North America (US/Canada) childbearing population (blue line) and young population (green line), below.
  • Young peaked in 1965, zero growth since '65, projected to grow by 9 million (14% increase) by 2100.  I have detailed repeatedly (linked above) why given current fertility rates, trends, and immigration patterns, this is highly unlikely and continued flat to outright declines should be the base case.  Since 2007, US fertility rates have been in freefall and in 2018, the US hit a record low fertility rate of 1.72 and is still falling fast...with Canada even lower at 1.56.  There is no sign nor logical rationale to anticipate a rise in fertility rates in North America.
  • Childbearing projected to grow 13 million (11% increase) by 2100.  Again, this is premised on unrealistically high fertility rates and immigration...this is also highly unlikely and zero growth should be the base case.
ASIA (excluding East Asia) childbearing population (blue line) and young population (green line), below.
  • Young peaked in 2018, projected to decline 275 million (34% decline) by 2100.  This is India, Pakistan, Vietnam, Thailand, Indonesia, etc. plus all of Western Asia (Iraq, Iran, Turkey, Saudi Arabia, etc.).
  • Childbearing projected to peak in 2038 and decline by 240 million (20% decrease) by 2100.
Africa childbearing population (blue line) and young population (green line), below.
  • Young projected to rise 400 million and peak around 2090!?!
  • Childbearing population projected to grow nearly 1 billion through 2100.

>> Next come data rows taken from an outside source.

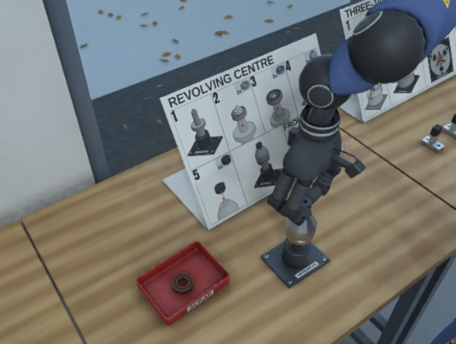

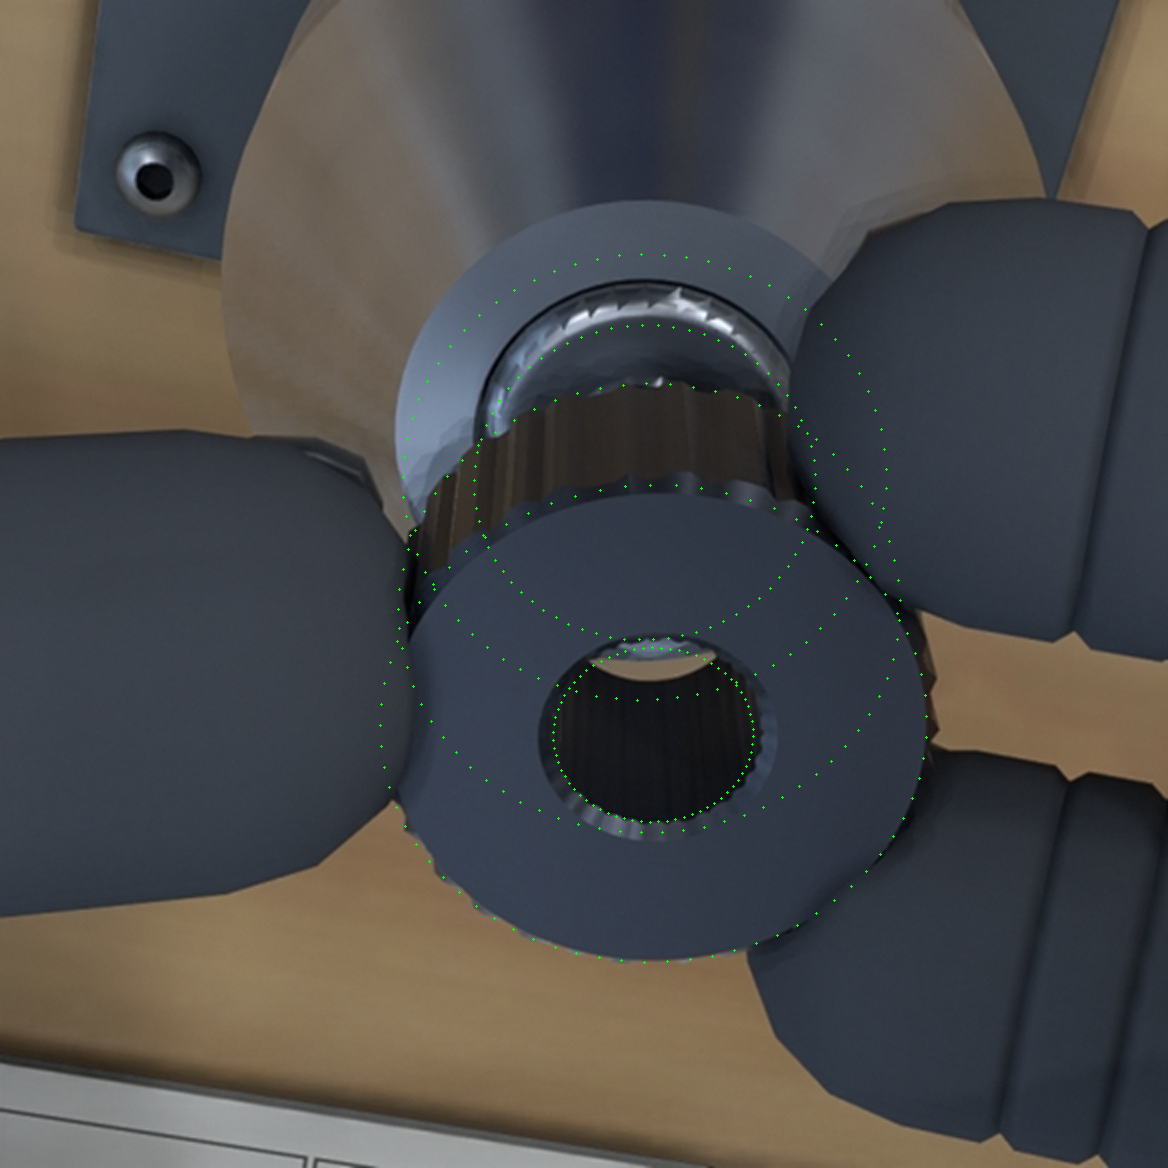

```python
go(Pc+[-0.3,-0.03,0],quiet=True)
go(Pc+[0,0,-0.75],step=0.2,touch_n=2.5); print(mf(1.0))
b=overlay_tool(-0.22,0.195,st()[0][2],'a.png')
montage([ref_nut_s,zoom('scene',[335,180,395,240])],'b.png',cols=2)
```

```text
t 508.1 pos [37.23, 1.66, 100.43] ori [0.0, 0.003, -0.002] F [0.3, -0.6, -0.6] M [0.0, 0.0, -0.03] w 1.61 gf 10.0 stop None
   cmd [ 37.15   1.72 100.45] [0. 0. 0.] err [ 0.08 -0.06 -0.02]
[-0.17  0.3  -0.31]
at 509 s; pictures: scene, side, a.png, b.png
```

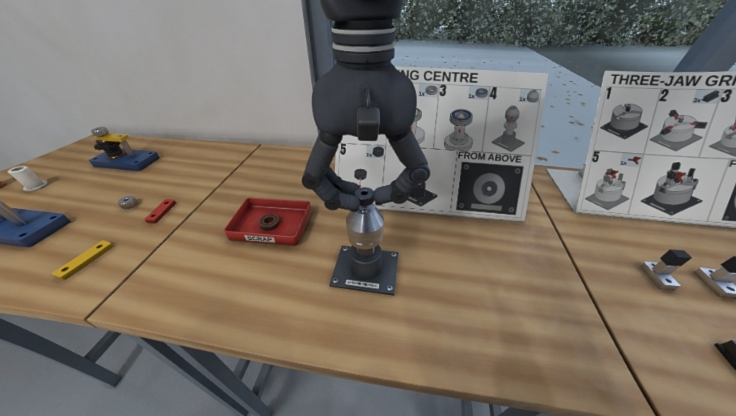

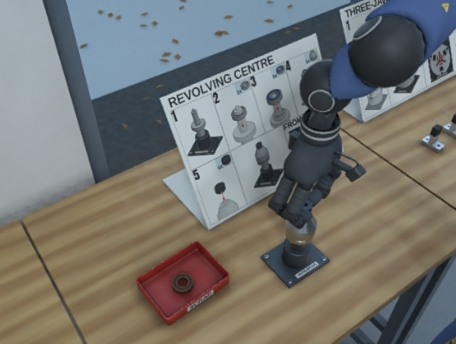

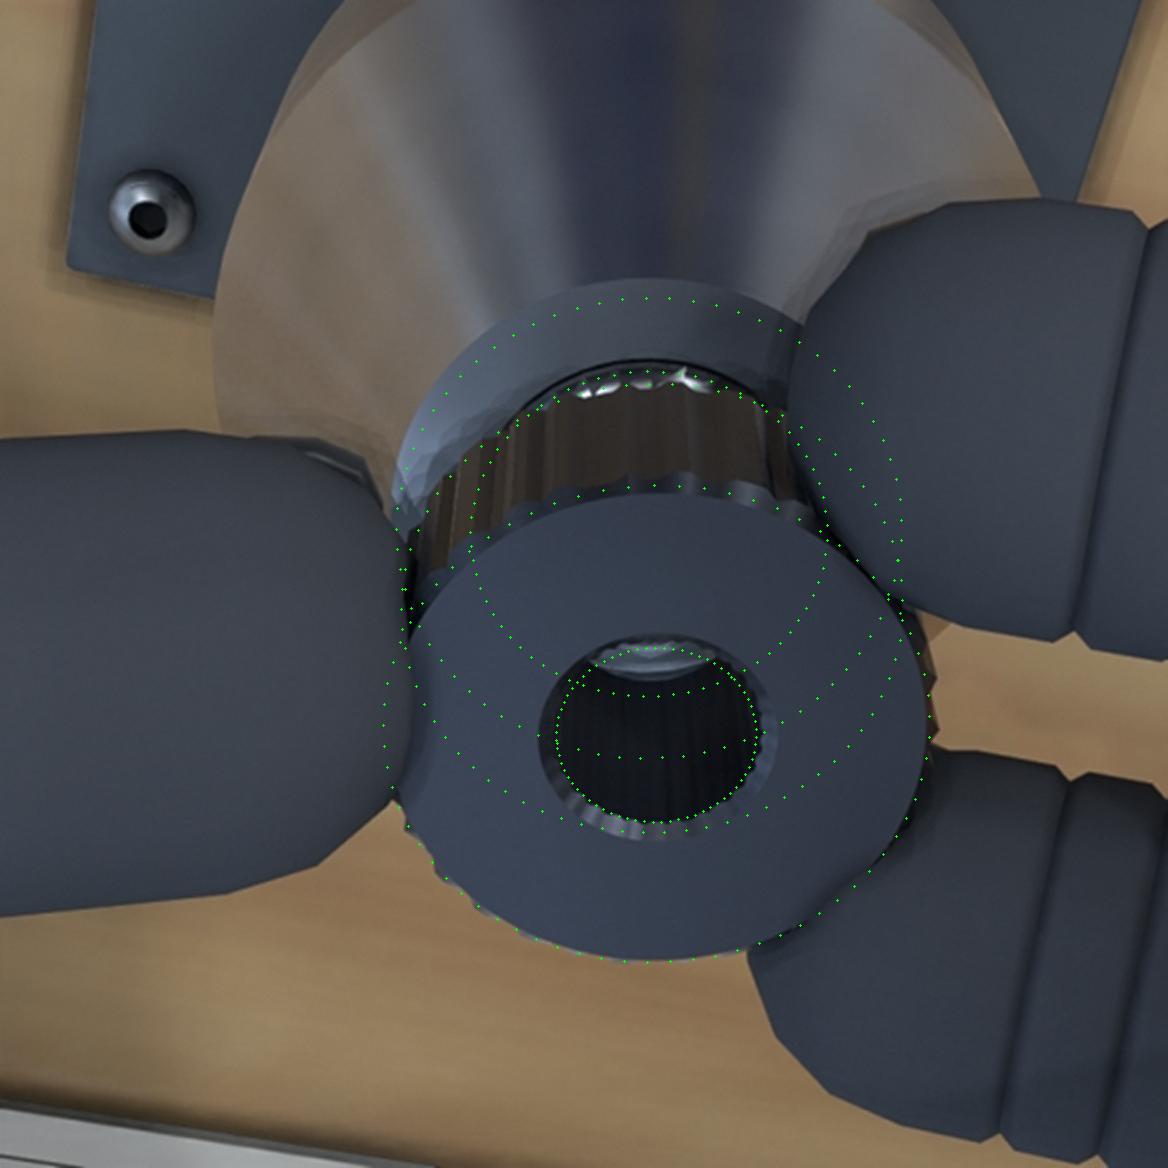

Just to reiterate, this is the latest UN population data and the UN medium variant forward projections (which have been consistently too bullish on population growth...said otherwise, population growth among the young will almost certainly be significantly lower than presented here).  The declines in certain regions, particularly the high consumption regions of Europe and East Asia, are already massive and are economically akin to the tide permanently receding with collapsing demand due to collapsing births decades ago.  Now this secular ebb tide in demand is receding at the worst of possible times...just as the baby-boomers step aside and require ever more of the state (that the state never bothered to set aside in the first place).  The decades of interest rate cuts to incentivize decades of rising indebtedness have borrowed growth from the future to maintain the present.  Of course, now we know this was borrowing to maintain high growth from a future that was already going to be a low to no growth reality.  Now, we are simply deluding ourselves about a future reality that will not exist...and there is no path to outgrow the accumulated bad debt and resultant overcapacity given the low growth to no growth reality.  Continuing to double down on a flawed premise is only worsening the eventual workout (stealing from a fantastical future which will never exist) and making the inevitable structural changes far more painful, and the realignment of expectations even greater.